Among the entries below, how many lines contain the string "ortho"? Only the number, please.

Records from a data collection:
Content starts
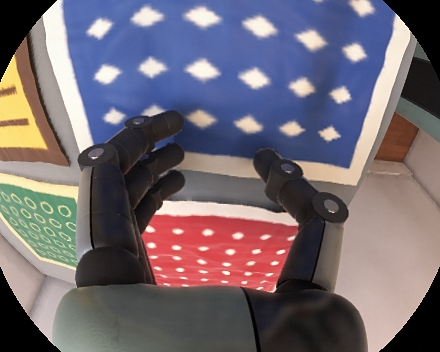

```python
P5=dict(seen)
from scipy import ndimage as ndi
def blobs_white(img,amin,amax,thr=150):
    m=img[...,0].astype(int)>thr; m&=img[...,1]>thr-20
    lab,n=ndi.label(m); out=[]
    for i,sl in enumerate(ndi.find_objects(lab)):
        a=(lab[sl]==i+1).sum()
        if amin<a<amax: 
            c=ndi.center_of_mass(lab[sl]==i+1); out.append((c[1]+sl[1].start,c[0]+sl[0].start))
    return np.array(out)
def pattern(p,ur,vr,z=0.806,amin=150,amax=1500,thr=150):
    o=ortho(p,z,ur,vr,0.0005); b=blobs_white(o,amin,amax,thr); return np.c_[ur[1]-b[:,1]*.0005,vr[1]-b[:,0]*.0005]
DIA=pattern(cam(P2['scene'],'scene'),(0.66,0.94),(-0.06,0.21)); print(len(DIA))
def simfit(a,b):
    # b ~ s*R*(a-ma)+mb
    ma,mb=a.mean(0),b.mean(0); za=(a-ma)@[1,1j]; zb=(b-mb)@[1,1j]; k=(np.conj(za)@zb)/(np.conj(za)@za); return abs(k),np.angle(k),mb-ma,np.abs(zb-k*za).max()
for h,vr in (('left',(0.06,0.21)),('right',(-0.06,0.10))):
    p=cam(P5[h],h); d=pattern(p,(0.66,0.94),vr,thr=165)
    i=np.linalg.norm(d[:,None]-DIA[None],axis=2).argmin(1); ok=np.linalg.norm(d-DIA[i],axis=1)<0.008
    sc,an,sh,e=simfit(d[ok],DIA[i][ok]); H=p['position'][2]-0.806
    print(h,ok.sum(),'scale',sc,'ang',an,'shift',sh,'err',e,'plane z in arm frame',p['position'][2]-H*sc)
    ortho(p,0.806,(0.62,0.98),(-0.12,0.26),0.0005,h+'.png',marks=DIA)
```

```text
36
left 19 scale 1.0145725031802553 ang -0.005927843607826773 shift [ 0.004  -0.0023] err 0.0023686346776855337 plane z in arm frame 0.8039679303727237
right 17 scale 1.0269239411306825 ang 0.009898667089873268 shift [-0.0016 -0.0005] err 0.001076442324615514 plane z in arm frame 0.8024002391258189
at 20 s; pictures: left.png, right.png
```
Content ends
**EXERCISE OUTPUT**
2